Everyone knows the feeling of their genius zone – those days when for some reason, your work seems a breeze, you’re energised and confident, yet calm and focused. If you have no idea how to access this mindset on demand, try to recreate that same space by thinking carefully about your environment the last time you had turbo-charged productivity.
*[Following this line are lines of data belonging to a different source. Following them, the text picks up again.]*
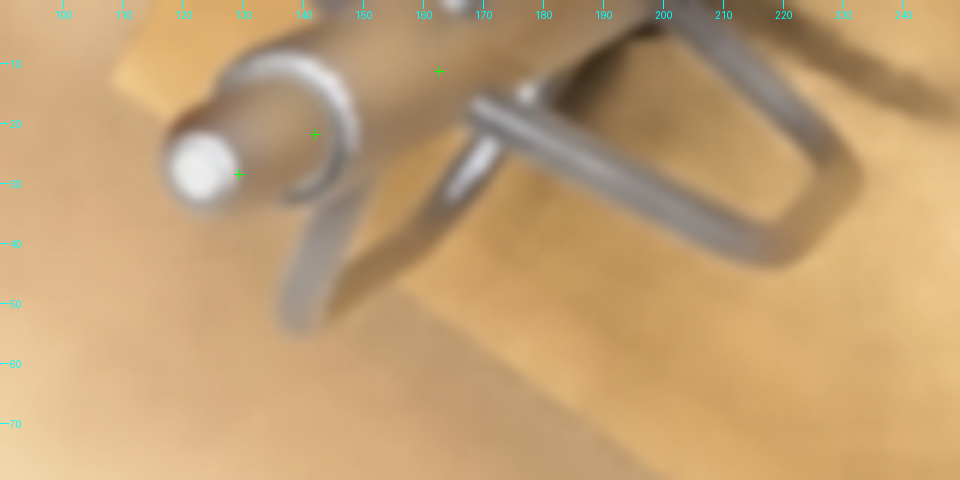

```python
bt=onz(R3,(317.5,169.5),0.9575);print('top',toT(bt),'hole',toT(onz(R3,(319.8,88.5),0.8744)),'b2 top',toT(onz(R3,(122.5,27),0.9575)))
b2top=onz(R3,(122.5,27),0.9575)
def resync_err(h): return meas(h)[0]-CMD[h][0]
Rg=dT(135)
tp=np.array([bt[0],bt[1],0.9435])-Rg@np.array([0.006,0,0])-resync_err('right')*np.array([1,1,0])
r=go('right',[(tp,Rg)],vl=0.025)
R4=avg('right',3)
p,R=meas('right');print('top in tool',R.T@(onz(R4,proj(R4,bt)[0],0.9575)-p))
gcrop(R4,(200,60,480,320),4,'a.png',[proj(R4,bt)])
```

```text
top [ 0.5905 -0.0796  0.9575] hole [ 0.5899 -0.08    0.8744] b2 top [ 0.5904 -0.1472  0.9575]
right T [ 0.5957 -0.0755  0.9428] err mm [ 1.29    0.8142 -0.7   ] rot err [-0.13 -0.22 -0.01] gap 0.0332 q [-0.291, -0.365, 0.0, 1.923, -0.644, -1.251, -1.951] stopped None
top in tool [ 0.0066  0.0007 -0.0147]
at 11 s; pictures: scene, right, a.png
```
Or, consider our tips on how to plug into your best brain, whenever and wherever:  
  1. Exercise and/or Meditate – it’s simple, feed your brain and mood as often and as much as you can.
  2. Cultivate a Sanctuary: Schedule a weekly slot to declutter your workspace, and a daily inbox cleanout.
  3. Avoid Distractions: Schedule time to check your phone and social, then leave it alone.
  4. Listen to your Body: everyone has different times of day when they concentrate better, so pay attention to your body clock and plan your most challenging and important work around your own, natural rhythm. 
  5. Keep a Notepad: If you think of something you don’t want to forget, don’t let it distract you –  write it down and get back to work. 
Avoid Your Employees: learn to separate your business from your work, and put boundaries in place that foster healthy expectations with your team. 

Now Focus

So, everything’s in place, and all you have to do is use your precious time as efficiently as possible – no pressure, right? Here are our favourite tips to help you perform:

  • Try the Pomodoro Technique: It’s really simple and freakishly effective – work in 25 minute chunks, with a 5 – 10 minute break between sessions.
  • Tickle your Brain: Listen to classical or calming music (no lyrics), meditate for a few minutes before you start working, or try something like – music engineered by neuroscientists to elicit brain activity for optimal concentration.
  • Done is Better than Perfect: Once you’re proud of it, it’s good enough and you should keep moving.

Reflect on your progress

Make time to review your progress and celebrate what you did manage to accomplish (preferably with your loved ones) – if you get everything done on your to-do list then you’re probably an alien! So, be kind to yourself, as Salvador Dali said: “Have no fear of perfection – you’ll never reach it.” Take things one step at a time and you’ll be amazed at how much momentum you can amass in no time at all.